On Mon, Jun 30, 2003 at 03:04:42PM -0400, Andrew Cagney wrote:

>varobj.c:find_frame_addr_in_frame_chain, and mi-var-display.exp.  We print
>out $fp, and use then search for that value in the frame chain.  Well,
>the DWARF-2 CFA value on ARM is biased from the frame pointer register,
>generally by four bytes.  I chose to use the same thing in the prologue
>unwinder for consistency - it makes unwinding ARM_SP_REGNUM simpler, which
>we need to get right in order for dummy frames to work.


Two wrongs, and they don't make a right :-(


- the arm shouldn't be setting / forcing FP_REGNUM
Instead, "fp" should always be the frame base.

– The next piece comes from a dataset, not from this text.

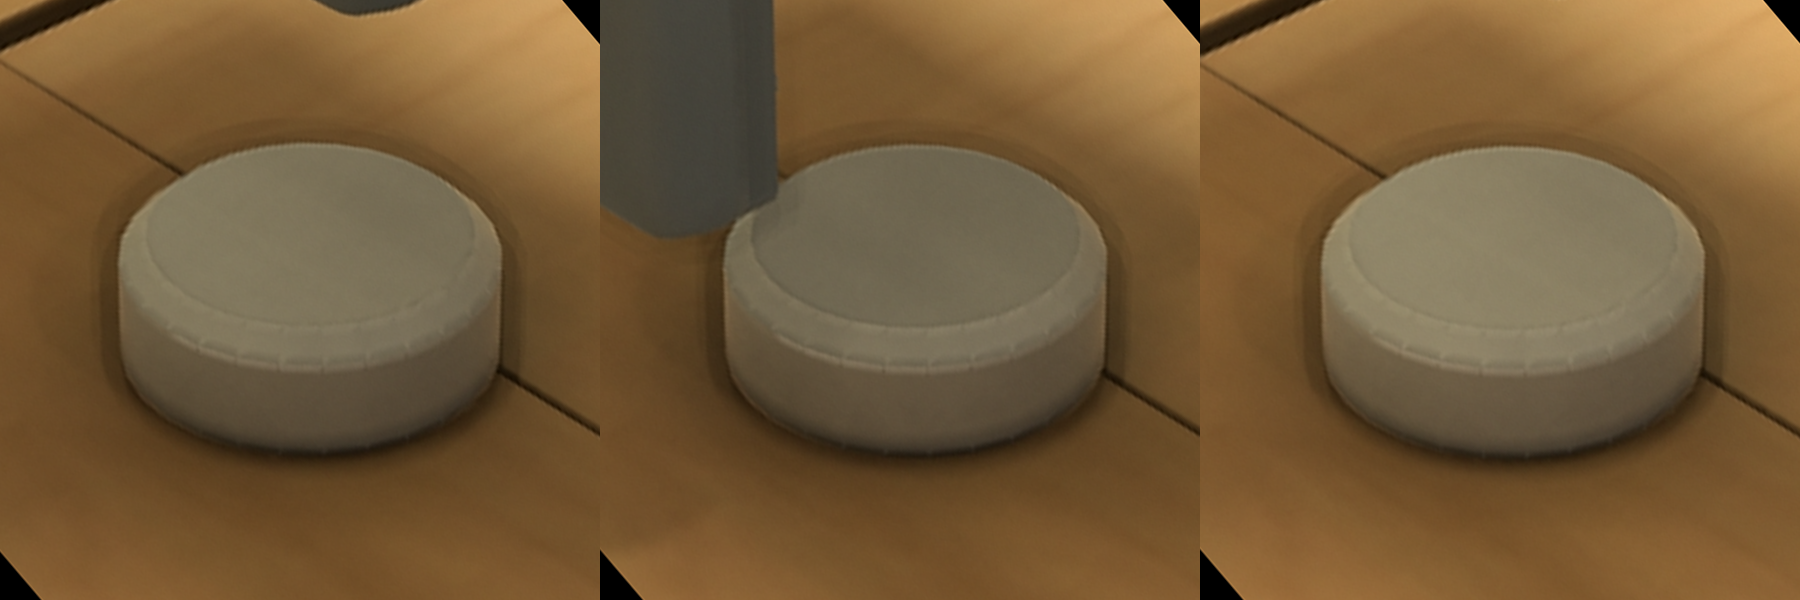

$fp refers to a particular register on ARM.  Are you saying that print
$fp should print the frame base, and not the contents of the frame
pointer register?  Personally I'd find that pretty surprising.  Sure,
call it $frame if you want, but $fp is expected to be $r11 (in ARM
mode).

If the ISA has a register called $fp then $fp prints that register's value, else, $fp prints the `frame base' (which should be `frame locals address'). There's also a change-request open for someone to check that the Arm really does follow this behavior (compare `info registers fp' with `print $fp').


Anyway, the upshot is that, for scripting purposes, $fp is useless.

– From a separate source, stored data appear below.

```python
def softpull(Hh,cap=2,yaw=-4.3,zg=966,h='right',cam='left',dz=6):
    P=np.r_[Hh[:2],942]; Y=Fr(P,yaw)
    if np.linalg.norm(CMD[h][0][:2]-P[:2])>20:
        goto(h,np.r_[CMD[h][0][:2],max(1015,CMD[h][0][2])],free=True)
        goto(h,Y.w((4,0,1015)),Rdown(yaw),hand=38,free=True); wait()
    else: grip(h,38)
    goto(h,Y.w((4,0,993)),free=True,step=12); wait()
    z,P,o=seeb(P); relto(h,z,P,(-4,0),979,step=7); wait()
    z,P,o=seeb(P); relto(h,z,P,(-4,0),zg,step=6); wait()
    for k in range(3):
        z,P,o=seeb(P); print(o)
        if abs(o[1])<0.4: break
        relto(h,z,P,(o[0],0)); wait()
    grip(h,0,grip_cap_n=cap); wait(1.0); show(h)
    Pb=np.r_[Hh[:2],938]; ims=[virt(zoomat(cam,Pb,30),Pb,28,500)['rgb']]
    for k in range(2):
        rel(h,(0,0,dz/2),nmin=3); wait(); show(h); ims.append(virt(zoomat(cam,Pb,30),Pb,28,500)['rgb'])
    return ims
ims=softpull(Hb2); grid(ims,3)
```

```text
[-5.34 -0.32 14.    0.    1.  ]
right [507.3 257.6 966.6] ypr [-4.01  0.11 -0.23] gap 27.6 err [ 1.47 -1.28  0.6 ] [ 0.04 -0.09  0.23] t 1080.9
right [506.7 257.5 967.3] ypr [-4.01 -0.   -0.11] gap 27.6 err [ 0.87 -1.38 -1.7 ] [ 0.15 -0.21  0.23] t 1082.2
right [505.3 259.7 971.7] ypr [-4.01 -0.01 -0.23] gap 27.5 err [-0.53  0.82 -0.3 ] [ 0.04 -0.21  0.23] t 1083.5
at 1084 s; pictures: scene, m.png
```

There is my patch to add $frame or $gdb.frame kicking around.

- the test shouldn't be using $fp to re-find a frame
It should be using a frame ID, but that involves interface changes to the MI -> MI 4.

So.... what, should I just ignore the failure or should I make the
get_frame_base_address change?

Unless you're up to revamping the MI interface so that it takes frame IDs ... :-).